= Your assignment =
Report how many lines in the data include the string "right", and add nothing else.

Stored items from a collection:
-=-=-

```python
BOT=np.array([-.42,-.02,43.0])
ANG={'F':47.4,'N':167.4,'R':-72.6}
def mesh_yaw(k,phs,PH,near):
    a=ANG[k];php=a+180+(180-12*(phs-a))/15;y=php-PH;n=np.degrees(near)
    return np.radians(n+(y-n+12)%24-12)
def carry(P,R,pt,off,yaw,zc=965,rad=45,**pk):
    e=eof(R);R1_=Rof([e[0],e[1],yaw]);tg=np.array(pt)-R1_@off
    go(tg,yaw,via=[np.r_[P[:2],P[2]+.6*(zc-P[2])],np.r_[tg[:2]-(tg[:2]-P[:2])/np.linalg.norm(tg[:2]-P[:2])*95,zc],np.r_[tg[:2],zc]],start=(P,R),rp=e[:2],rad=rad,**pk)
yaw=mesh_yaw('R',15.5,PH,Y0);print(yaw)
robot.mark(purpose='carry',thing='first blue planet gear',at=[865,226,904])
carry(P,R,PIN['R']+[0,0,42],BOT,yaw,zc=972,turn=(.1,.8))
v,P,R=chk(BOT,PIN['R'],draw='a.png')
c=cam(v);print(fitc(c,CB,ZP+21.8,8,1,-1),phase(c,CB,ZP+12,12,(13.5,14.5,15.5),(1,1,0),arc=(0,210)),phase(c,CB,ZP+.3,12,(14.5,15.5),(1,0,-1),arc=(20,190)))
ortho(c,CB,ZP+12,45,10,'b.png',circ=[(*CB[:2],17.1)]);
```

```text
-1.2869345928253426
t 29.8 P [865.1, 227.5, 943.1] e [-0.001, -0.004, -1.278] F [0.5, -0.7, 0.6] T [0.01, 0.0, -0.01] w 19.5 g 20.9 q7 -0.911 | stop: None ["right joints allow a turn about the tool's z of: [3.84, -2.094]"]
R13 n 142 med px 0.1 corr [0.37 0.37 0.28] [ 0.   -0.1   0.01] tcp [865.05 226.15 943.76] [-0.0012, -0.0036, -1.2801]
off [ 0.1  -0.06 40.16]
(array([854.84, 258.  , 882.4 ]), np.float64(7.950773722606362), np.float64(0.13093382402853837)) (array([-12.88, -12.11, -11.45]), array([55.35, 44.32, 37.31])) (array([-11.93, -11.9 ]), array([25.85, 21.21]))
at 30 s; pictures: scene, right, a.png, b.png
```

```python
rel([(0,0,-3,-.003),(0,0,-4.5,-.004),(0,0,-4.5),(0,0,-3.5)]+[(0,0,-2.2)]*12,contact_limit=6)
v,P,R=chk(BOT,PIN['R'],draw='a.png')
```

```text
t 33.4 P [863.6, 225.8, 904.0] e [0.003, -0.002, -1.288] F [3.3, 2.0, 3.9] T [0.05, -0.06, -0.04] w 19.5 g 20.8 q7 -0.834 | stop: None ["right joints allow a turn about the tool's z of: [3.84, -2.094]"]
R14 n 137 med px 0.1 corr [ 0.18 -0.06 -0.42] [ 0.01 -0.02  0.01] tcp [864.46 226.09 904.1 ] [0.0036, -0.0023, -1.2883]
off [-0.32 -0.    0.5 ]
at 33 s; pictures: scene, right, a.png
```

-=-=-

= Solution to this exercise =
4